What am I missing regarding the circuit's working?
I don't think you are missing anything. If the op-amp has 0V as Vee then it will do nothing (but the input going below Vee will likely cause problems). If the op-amp has a negative supply then it will short the (railed) output through D2 (i.e. output will be at minus one diode drop, causing excessive power dissipation, at the least. Most op-amps won't be killed by this, at least at room temperature since modern op-amps typically have current-limiting but it may get quite hot. It will 'work' (in the sense that the output matches the diagram) but...
Just leave out D2 and it will be okay-ish. The recovery time of the op-amp from being saturated will impact how high a frequency can be accurately rectified. Simulation does not always accurately model that condition. A 10MHz op-amp may take tens of microseconds to come out of saturation.

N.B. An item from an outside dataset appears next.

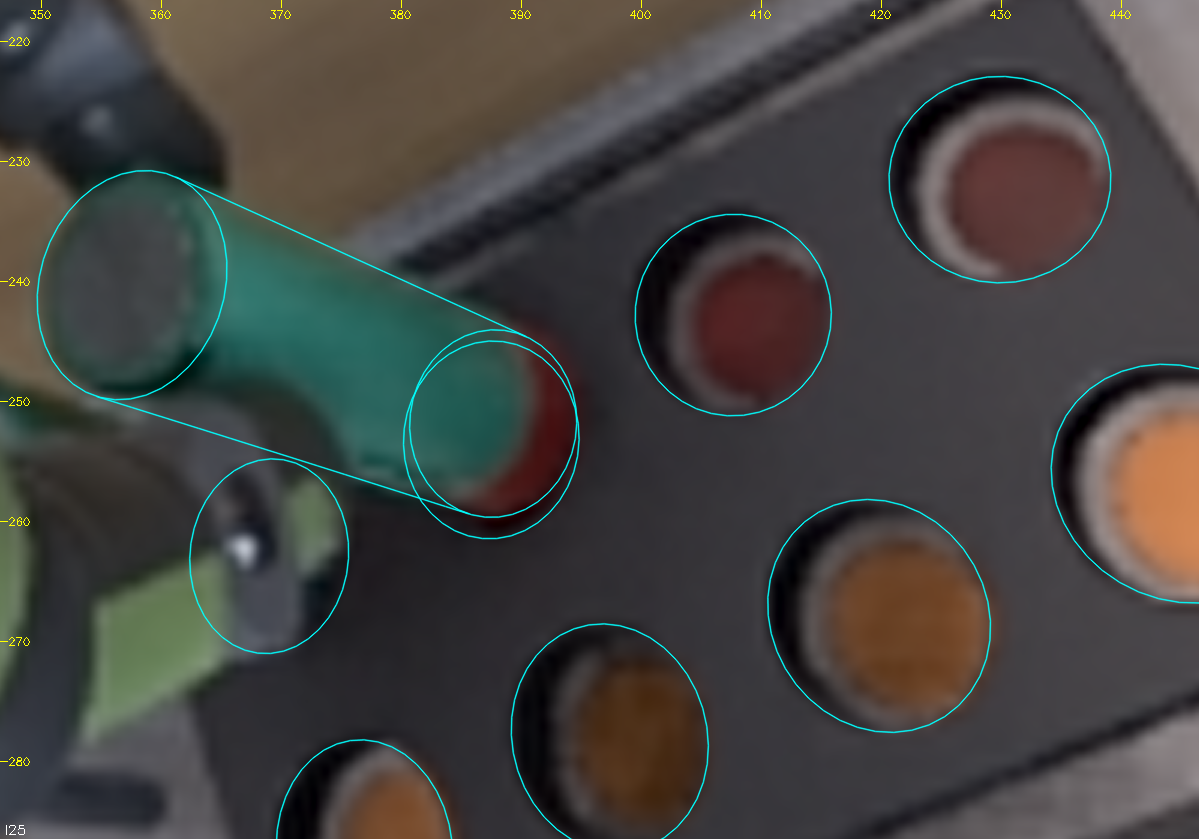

Unfortunately, "example" circuits on datasheets run the gamut from circuits contrived to sell a particular proprietary product, to clever circuits that are excellent (anything from Pease or Williams R.I.P.\$^2\$, for example), to amateurish garbage.
Due to the negative feedback the op amp will always try to keep its inputs at the same voltage -- i.e., the input voltage, since the non-inverting input is connected directly to the input.

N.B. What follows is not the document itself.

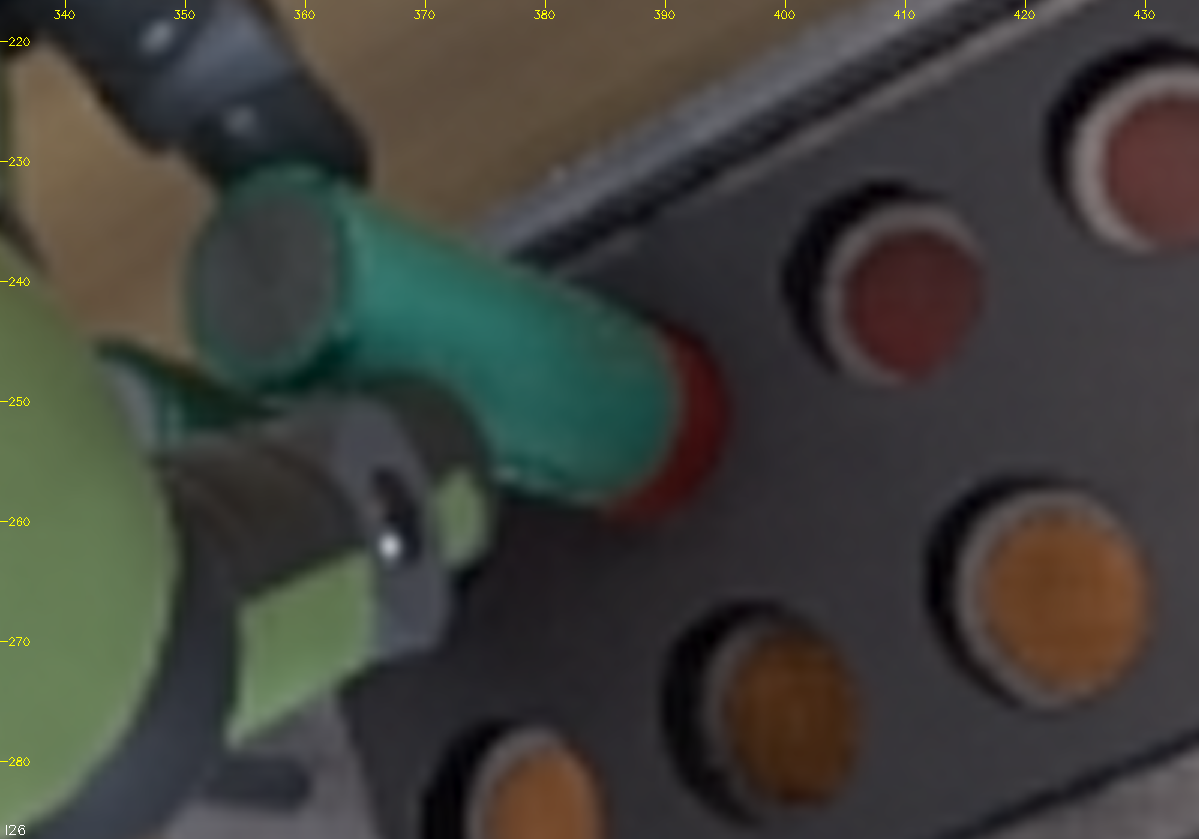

For positive input, the voltage on the right node of \$R_1\$ (the inverting input) is positive so a current flows through \$R_1\$ from right to left. Since no current flows into the op amp's input, the same current must flow from right to left through \$R_2\$ -- which means the output is at a higher voltage than the input (or equal to the input, if \$R_2 = 0\$). The op amp drives the output to the desired voltage by sourcing a current out of its output (the anode of \$D_1\$), and this current flows through \$D_1\$. The op amp's output will be a diode drop higher than the output voltage.
For negative input, the op amp tries to drive the voltage at its inverting input to the same negative input voltage. This would require a current flowing through \$R_1\$ from left to right, which in turn requires a current flowing through \$R_2\$ from left to right. However, \$D_1\$ blocks such a current in that direction. The op amp sinks current into its output in order to try to pull the output voltage down, but again the op amp's output current is blocked by \$D_1\$. Instead, the op amp's output current flows through \$D_2\$ from ground. This isn't really a short circuit because most op amps can only source or sink tens of milliamps at their output. The op amp's output voltage would thus be stuck at a diode drop below ground in this case.